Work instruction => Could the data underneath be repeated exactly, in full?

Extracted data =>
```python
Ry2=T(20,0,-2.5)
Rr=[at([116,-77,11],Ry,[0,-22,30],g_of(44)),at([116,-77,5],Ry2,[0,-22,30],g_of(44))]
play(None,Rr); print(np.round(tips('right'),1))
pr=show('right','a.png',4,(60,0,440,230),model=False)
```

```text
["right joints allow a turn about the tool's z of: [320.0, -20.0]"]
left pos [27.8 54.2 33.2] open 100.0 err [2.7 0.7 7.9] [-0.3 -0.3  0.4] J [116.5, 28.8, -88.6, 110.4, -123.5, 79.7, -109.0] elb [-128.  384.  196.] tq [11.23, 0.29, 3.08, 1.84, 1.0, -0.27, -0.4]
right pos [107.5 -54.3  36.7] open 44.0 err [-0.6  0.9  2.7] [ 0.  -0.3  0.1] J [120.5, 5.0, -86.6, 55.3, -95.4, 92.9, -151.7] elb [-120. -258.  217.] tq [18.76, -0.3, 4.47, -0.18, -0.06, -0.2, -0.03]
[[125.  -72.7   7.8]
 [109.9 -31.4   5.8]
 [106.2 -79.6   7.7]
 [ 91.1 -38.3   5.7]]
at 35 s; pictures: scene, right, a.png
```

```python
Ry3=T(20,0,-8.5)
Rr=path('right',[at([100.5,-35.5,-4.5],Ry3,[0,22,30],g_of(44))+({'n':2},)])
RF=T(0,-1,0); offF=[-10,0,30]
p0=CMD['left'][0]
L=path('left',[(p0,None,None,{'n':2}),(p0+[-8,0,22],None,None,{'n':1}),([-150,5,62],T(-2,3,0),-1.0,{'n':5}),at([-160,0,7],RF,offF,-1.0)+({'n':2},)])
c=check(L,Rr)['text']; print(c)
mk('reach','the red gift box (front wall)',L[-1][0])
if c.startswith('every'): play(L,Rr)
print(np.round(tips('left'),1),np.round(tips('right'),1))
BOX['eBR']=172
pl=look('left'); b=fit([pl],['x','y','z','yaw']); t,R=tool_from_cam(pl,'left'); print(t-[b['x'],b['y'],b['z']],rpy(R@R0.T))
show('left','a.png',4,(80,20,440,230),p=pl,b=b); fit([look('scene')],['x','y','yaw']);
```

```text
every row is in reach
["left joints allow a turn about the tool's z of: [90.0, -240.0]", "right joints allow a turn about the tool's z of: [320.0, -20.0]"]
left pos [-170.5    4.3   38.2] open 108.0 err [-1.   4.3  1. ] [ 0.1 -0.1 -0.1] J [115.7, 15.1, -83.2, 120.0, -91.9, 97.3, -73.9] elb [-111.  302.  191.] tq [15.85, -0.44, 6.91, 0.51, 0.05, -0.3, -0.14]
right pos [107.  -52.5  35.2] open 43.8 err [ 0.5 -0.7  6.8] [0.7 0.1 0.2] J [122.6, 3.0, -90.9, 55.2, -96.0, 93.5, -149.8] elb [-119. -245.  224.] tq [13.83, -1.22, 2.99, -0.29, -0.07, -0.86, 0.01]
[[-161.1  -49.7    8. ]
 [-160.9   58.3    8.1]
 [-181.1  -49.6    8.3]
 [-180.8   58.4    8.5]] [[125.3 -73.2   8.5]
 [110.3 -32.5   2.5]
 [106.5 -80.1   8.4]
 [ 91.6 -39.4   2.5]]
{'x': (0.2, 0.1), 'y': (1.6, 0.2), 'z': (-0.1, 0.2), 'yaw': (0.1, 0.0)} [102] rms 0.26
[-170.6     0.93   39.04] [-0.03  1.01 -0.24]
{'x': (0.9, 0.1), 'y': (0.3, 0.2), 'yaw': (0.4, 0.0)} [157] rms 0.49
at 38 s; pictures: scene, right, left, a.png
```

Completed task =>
```python
Ry2=T(20,0,-2.5)
Rr=[at([116,-77,11],Ry,[0,-22,30],g_of(44)),at([116,-77,5],Ry2,[0,-22,30],g_of(44))]
play(None,Rr); print(np.round(tips('right'),1))
pr=show('right','a.png',4,(60,0,440,230),model=False)
```

```text
["right joints allow a turn about the tool's z of: [320.0, -20.0]"]
left pos [27.8 54.2 33.2] open 100.0 err [2.7 0.7 7.9] [-0.3 -0.3  0.4] J [116.5, 28.8, -88.6, 110.4, -123.5, 79.7, -109.0] elb [-128.  384.  196.] tq [11.23, 0.29, 3.08, 1.84, 1.0, -0.27, -0.4]
right pos [107.5 -54.3  36.7] open 44.0 err [-0.6  0.9  2.7] [ 0.  -0.3  0.1] J [120.5, 5.0, -86.6, 55.3, -95.4, 92.9, -151.7] elb [-120. -258.  217.] tq [18.76, -0.3, 4.47, -0.18, -0.06, -0.2, -0.03]
[[125.  -72.7   7.8]
 [109.9 -31.4   5.8]
 [106.2 -79.6   7.7]
 [ 91.1 -38.3   5.7]]
at 35 s; pictures: scene, right, a.png
```

```python
Ry3=T(20,0,-8.5)
Rr=path('right',[at([100.5,-35.5,-4.5],Ry3,[0,22,30],g_of(44))+({'n':2},)])
RF=T(0,-1,0); offF=[-10,0,30]
p0=CMD['left'][0]
L=path('left',[(p0,None,None,{'n':2}),(p0+[-8,0,22],None,None,{'n':1}),([-150,5,62],T(-2,3,0),-1.0,{'n':5}),at([-160,0,7],RF,offF,-1.0)+({'n':2},)])
c=check(L,Rr)['text']; print(c)
mk('reach','the red gift box (front wall)',L[-1][0])
if c.startswith('every'): play(L,Rr)
print(np.round(tips('left'),1),np.round(tips('right'),1))
BOX['eBR']=172
pl=look('left'); b=fit([pl],['x','y','z','yaw']); t,R=tool_from_cam(pl,'left'); print(t-[b['x'],b['y'],b['z']],rpy(R@R0.T))
show('left','a.png',4,(80,20,440,230),p=pl,b=b); fit([look('scene')],['x','y','yaw']);
```

```text
every row is in reach
["left joints allow a turn about the tool's z of: [90.0, -240.0]", "right joints allow a turn about the tool's z of: [320.0, -20.0]"]
left pos [-170.5    4.3   38.2] open 108.0 err [-1.   4.3  1. ] [ 0.1 -0.1 -0.1] J [115.7, 15.1, -83.2, 120.0, -91.9, 97.3, -73.9] elb [-111.  302.  191.] tq [15.85, -0.44, 6.91, 0.51, 0.05, -0.3, -0.14]
right pos [107.  -52.5  35.2] open 43.8 err [ 0.5 -0.7  6.8] [0.7 0.1 0.2] J [122.6, 3.0, -90.9, 55.2, -96.0, 93.5, -149.8] elb [-119. -245.  224.] tq [13.83, -1.22, 2.99, -0.29, -0.07, -0.86, 0.01]
[[-161.1  -49.7    8. ]
 [-160.9   58.3    8.1]
 [-181.1  -49.6    8.3]
 [-180.8   58.4    8.5]] [[125.3 -73.2   8.5]
 [110.3 -32.5   2.5]
 [106.5 -80.1   8.4]
 [ 91.6 -39.4   2.5]]
{'x': (0.2, 0.1), 'y': (1.6, 0.2), 'z': (-0.1, 0.2), 'yaw': (0.1, 0.0)} [102] rms 0.26
[-170.6     0.93   39.04] [-0.03  1.01 -0.24]
{'x': (0.9, 0.1), 'y': (0.3, 0.2), 'yaw': (0.4, 0.0)} [157] rms 0.49
at 38 s; pictures: scene, right, left, a.png
```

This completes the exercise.